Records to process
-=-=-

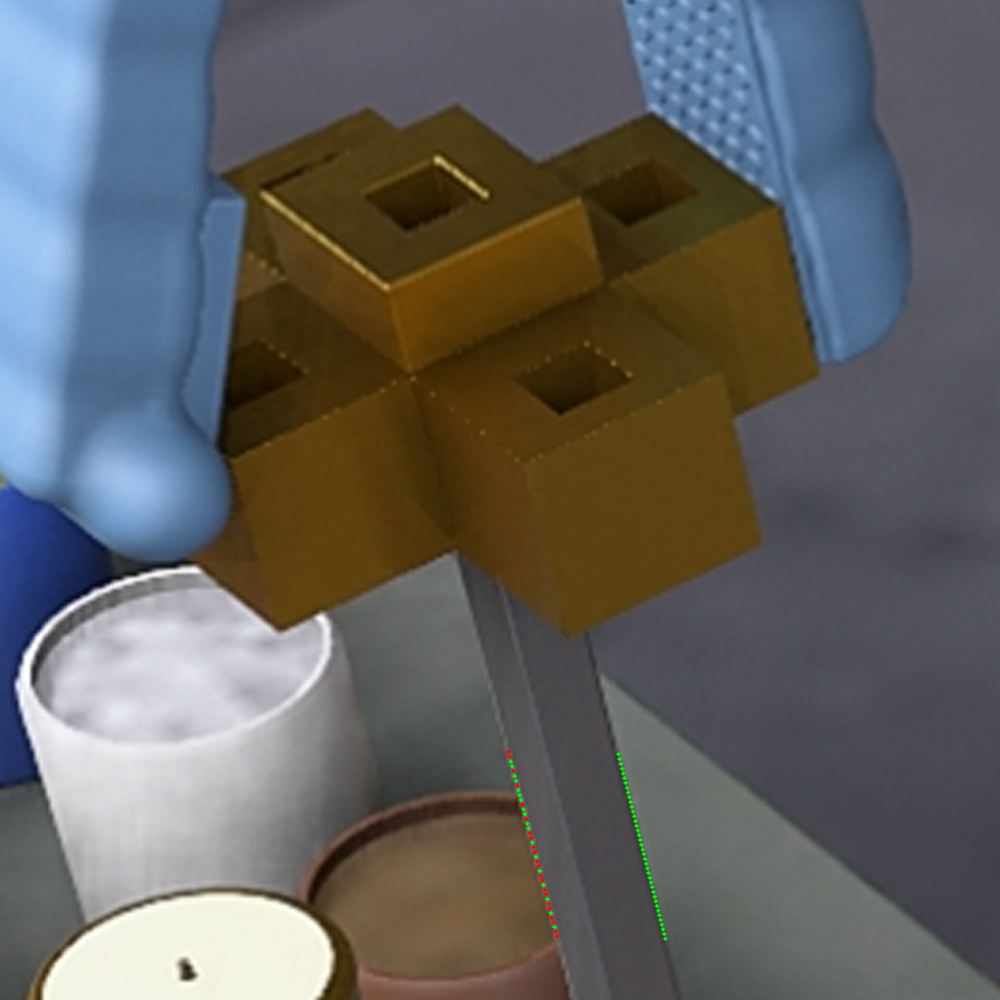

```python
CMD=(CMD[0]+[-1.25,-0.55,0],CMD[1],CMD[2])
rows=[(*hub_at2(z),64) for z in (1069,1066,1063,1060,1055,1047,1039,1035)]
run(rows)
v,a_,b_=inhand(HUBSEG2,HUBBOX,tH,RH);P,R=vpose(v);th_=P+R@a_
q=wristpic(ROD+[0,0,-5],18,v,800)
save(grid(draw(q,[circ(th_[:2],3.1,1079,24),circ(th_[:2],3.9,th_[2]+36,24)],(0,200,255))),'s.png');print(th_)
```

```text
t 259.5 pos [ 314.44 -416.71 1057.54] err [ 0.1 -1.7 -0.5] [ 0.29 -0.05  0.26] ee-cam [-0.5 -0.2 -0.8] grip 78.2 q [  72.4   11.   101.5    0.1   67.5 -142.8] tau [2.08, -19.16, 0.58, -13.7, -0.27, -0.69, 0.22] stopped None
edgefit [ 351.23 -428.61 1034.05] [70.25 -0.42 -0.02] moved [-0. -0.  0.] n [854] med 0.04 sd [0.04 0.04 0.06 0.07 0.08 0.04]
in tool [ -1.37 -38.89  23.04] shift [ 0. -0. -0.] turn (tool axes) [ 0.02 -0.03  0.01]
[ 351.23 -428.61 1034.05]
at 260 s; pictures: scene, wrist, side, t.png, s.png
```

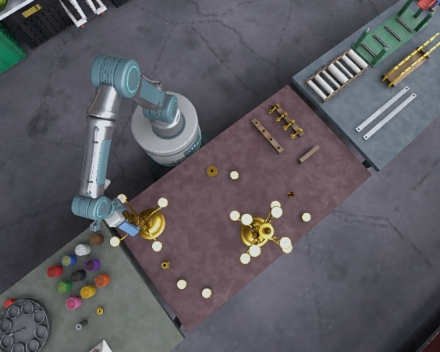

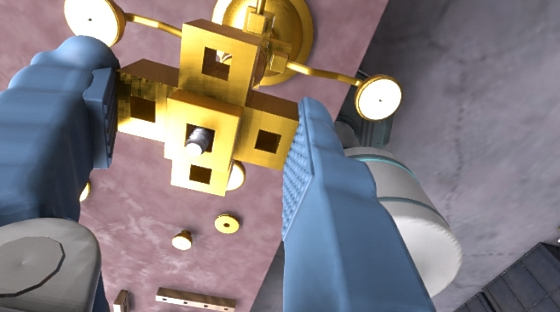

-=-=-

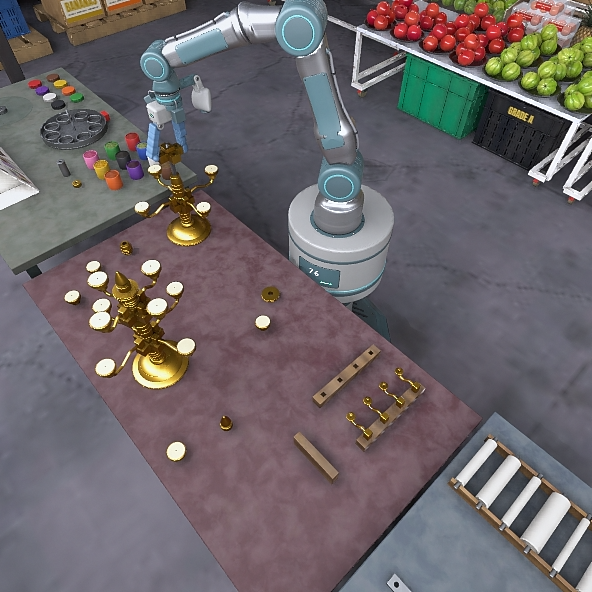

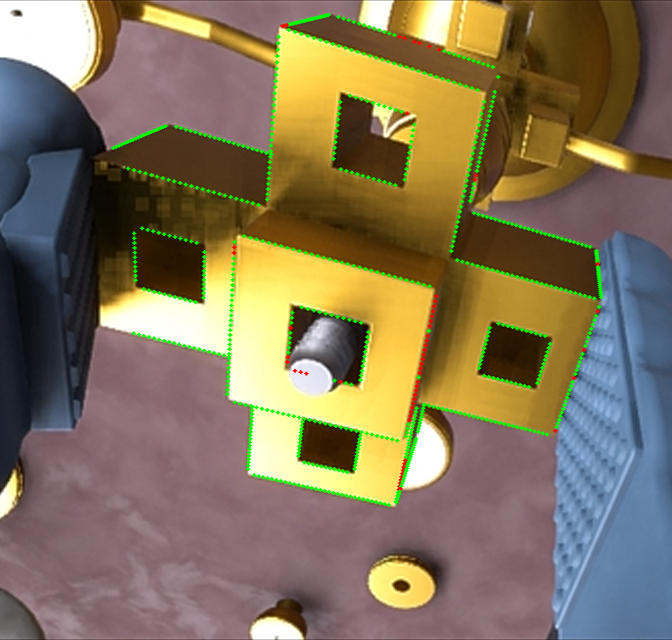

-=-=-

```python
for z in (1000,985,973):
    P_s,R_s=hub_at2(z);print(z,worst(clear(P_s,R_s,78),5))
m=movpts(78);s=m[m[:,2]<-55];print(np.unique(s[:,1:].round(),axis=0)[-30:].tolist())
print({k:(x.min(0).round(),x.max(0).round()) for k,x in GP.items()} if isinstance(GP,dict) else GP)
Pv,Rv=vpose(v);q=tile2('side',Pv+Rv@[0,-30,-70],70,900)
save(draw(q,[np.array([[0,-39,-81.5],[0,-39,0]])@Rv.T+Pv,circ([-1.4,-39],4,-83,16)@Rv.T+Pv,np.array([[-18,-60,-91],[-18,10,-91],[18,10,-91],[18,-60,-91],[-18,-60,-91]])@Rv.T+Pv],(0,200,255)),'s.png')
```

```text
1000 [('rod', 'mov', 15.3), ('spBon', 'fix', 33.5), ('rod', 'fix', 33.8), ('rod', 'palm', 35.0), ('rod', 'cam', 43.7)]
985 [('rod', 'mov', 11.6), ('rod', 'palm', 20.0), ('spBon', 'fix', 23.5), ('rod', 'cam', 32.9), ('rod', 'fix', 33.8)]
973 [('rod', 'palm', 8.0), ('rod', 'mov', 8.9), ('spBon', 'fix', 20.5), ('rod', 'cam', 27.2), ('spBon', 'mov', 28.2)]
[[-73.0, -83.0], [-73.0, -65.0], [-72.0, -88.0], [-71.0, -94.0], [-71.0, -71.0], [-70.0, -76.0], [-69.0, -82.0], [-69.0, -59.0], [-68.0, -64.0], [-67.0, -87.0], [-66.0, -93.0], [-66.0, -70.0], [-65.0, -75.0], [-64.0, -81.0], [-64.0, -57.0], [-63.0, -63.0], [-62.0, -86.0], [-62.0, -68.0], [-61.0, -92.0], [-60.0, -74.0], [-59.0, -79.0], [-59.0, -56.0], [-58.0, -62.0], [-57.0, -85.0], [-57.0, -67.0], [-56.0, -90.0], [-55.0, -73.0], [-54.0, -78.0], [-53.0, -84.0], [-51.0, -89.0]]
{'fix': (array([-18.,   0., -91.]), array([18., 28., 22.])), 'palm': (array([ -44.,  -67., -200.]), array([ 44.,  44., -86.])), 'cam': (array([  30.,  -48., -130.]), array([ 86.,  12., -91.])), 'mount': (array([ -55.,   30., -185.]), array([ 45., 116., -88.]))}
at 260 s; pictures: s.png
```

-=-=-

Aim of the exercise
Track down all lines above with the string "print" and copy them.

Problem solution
save(grid(draw(q,[circ(th_[:2],3.1,1079,24),circ(th_[:2],3.9,th_[2]+36,24)],(0,200,255))),'s.png');print(th_)
    P_s,R_s=hub_at2(z);print(z,worst(clear(P_s,R_s,78),5))
m=movpts(78);s=m[m[:,2]<-55];print(np.unique(s[:,1:].round(),axis=0)[-30:].tolist())
print({k:(x.min(0).round(),x.max(0).round()) for k,x in GP.items()} if isinstance(GP,dict) else GP)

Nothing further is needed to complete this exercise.